Gelombang stablecoin kembali hangat saat semakin banyak organisasi yang menerbitkan token yang dipatok ke aset nyata, terutama USD, meskipun pasar crypto sedang melemah dari puncaknya bulan Oktober.

Minggu ini, joint venture AllUnity di Jerman antara DWS, Galaxy, dan Flow Traders meluncurkan stablecoin yang dipatok ke franc Swiss (CHFAU). Di Asia, SBI Holdings dan Startale Group meluncurkan versi yang dipatok ke yen Jepang (JPYSC). Sebelumnya, Agant mengumumkan sedang mengembangkan stablecoin pound Inggris, sementara Hong Kong berencana mulai mengeluarkan izin stablecoin dari bulan Maret.

Yang menarik perhatian, Meta yang dipimpin oleh Mark Zuckerberg dikabarkan sedang merencanakan integrasi pembayaran menggunakan stablecoin pada paruh pertama tahun ini. Sebelumnya, Meta gagal dengan proyek Libra (yang kemudian diubah namanya menjadi Diem) pada tahun 2019 karena mendapat penolakan keras dari badan legislatif dan regulator.

Namun, menurut Christian Catalini – salah satu pendiri Libra, saat ini profesor di MIT dan pendiri MIT Cryptoeconomics Lab – konteks saat ini sudah berbeda. Stablecoin secara bertahap menjadi bagian dari infrastruktur pembayaran, disediakan oleh banyak pihak dan bersifat “komoditisasi”, bukan lagi terkait dengan merek tertentu.

Catalini berpendapat bahwa tidak hanya Meta, tetapi juga Google dan Apple dapat menggunakan berbagai penyedia stablecoin, mirip dengan cara mereka mengelola pembayaran saat ini. Hal ini menunjukkan pasar telah lebih matang, di mana stablecoin menjadi alat dasar alih-alih produk simbolis.

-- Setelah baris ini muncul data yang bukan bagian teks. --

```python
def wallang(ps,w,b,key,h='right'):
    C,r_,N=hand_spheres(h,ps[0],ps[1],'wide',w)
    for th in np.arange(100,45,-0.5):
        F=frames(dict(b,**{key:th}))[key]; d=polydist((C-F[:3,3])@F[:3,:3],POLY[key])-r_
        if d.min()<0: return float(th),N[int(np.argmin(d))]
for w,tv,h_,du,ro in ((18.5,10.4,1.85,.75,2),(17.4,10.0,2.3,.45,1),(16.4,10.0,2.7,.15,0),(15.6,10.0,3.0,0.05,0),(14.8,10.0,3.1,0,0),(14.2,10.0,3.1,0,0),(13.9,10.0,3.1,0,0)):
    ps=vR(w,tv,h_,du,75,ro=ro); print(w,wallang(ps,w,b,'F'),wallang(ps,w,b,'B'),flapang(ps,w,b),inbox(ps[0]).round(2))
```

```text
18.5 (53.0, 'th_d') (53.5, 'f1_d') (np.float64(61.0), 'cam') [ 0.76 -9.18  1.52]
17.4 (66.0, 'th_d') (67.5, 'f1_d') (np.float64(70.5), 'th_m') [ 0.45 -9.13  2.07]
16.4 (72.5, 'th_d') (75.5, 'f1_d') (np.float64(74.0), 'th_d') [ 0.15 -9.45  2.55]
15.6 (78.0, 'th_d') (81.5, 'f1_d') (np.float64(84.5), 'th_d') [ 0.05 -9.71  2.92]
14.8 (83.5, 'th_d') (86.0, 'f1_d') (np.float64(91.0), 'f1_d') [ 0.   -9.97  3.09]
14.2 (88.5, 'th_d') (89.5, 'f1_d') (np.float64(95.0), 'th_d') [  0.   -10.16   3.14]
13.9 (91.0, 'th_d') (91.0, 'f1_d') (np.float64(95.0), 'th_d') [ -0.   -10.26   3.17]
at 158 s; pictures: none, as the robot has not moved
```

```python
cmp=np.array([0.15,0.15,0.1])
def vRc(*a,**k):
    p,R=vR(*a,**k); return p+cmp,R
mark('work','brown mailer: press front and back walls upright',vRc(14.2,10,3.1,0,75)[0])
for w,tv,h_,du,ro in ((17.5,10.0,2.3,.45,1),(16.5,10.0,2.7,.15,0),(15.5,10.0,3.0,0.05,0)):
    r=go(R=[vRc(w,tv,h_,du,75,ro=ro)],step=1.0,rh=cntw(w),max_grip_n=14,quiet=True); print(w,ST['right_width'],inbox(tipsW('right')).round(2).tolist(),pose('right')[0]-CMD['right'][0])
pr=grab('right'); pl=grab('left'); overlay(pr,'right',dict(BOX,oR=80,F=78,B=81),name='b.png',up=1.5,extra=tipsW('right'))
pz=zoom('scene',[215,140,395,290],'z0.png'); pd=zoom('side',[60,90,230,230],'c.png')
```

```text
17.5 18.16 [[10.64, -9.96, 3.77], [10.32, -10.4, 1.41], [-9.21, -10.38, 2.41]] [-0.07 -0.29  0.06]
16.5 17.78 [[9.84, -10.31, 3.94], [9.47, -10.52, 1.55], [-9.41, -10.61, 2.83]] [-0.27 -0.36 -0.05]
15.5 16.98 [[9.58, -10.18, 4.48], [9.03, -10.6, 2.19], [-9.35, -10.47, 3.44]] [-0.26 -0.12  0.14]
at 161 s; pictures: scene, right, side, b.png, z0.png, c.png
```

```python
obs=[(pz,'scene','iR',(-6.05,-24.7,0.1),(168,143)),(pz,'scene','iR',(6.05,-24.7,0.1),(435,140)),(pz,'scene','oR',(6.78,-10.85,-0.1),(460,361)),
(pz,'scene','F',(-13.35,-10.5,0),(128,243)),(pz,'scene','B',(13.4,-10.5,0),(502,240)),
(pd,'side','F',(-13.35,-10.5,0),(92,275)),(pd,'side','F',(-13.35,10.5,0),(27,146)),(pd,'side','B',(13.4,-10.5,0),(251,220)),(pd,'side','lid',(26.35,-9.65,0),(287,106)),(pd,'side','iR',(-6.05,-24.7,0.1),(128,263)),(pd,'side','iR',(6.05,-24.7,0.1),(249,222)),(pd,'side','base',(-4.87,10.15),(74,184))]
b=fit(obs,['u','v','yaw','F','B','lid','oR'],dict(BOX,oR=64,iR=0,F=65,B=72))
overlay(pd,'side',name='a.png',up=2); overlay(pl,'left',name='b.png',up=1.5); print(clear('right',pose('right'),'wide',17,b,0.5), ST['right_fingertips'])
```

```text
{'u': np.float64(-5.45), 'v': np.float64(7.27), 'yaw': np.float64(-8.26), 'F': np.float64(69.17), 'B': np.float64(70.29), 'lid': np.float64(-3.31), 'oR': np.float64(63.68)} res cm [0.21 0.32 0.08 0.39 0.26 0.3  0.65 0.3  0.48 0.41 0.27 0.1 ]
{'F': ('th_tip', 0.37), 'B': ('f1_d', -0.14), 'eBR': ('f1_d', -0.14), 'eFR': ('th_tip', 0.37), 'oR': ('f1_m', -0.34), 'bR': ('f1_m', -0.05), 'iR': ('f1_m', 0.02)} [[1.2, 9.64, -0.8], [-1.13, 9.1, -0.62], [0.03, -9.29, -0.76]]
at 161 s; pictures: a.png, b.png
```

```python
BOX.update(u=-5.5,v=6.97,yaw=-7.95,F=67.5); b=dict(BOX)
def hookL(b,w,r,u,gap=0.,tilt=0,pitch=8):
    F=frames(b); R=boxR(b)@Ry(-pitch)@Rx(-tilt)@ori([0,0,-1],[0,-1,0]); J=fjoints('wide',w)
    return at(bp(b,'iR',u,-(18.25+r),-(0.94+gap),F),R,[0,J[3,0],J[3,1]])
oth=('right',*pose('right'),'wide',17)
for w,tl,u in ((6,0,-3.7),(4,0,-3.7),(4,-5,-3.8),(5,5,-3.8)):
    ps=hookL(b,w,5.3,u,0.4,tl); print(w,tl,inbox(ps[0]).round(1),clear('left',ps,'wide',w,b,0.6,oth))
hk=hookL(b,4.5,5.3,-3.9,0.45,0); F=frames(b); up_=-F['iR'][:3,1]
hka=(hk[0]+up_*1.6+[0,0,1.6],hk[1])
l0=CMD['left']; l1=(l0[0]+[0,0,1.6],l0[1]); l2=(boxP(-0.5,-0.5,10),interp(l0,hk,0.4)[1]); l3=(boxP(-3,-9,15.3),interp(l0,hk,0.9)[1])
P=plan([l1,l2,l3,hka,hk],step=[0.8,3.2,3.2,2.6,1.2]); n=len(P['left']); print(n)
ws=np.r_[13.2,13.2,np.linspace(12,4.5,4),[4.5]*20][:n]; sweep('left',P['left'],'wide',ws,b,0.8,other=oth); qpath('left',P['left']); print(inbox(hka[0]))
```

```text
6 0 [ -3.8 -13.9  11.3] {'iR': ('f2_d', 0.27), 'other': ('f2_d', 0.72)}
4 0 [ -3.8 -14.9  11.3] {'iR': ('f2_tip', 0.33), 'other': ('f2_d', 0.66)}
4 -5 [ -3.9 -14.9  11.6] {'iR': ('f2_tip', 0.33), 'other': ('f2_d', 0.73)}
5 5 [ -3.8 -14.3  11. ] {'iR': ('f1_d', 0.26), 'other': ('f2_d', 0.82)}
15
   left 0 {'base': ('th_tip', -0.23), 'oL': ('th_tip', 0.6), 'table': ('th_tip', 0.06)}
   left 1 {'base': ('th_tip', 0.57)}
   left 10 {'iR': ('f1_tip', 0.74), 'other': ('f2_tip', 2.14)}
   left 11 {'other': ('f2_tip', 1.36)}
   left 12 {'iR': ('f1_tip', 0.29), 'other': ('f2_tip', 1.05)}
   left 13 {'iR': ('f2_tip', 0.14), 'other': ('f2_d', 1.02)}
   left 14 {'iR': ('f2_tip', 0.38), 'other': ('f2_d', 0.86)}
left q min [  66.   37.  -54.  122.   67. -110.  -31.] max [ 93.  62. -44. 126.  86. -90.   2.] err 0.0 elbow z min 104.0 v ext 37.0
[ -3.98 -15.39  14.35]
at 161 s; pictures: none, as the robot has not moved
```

Pandangan ini juga ditekankan oleh Andy Stone, Wakil Presiden Komunikasi Meta, yang menyatakan bahwa tujuan utamanya hanyalah memungkinkan pengguna dan bisnis melakukan pembayaran di platform dengan metode yang mereka sukai.

Menurut Catalini, keunggulan kompetitif terbesar di era stablecoin bukan lagi terletak pada penerbitan token atau pengaturan pembayaran antar blockchain, melainkan pada kepemilikan saluran distribusi dan hubungan langsung dengan pengguna akhir.

Meta saat ini memiliki hampir 3,6 miliar pengguna di Facebook, WhatsApp, dan Instagram menurut laporan keuangan terbaru – sebuah keunggulan distribusi yang besar.

Perpindahan ini menandai perubahan besar dari model “stablecoin sandwich” sebelumnya, di mana nilai diciptakan melalui proses konversi dari uang fiat ke crypto dan kembali ke uang fiat.

Perkembangan terbaru juga menunjukkan bahwa beberapa perusahaan telah meninggalkan rencana untuk mengakuisisi unit yang khusus mengelola stablecoin, mencerminkan tren “komoditisasi” infrastruktur penerbitan dan pembayaran.

Ini bisa memberi keuntungan bagi jaringan kartu dan fintech tradisional seperti Visa dan Mastercard – yang memiliki titik kontak langsung dengan pengguna. Meski stablecoin berpotensi mengancam pendapatan dari biaya transaksi, keunggulan distribusi tetap menjadi “harta ekonomi” penting bagi mereka.

Catalini berpendapat bahwa “komoditisasi” stablecoin tidak bisa dihindari ketika semakin banyak bank dan organisasi ingin menerbitkan token mereka sendiri. Ketika aset menjadi umum, kompetisi akan beralih ke infrastruktur pembayaran (rails) dan akses ke pengguna.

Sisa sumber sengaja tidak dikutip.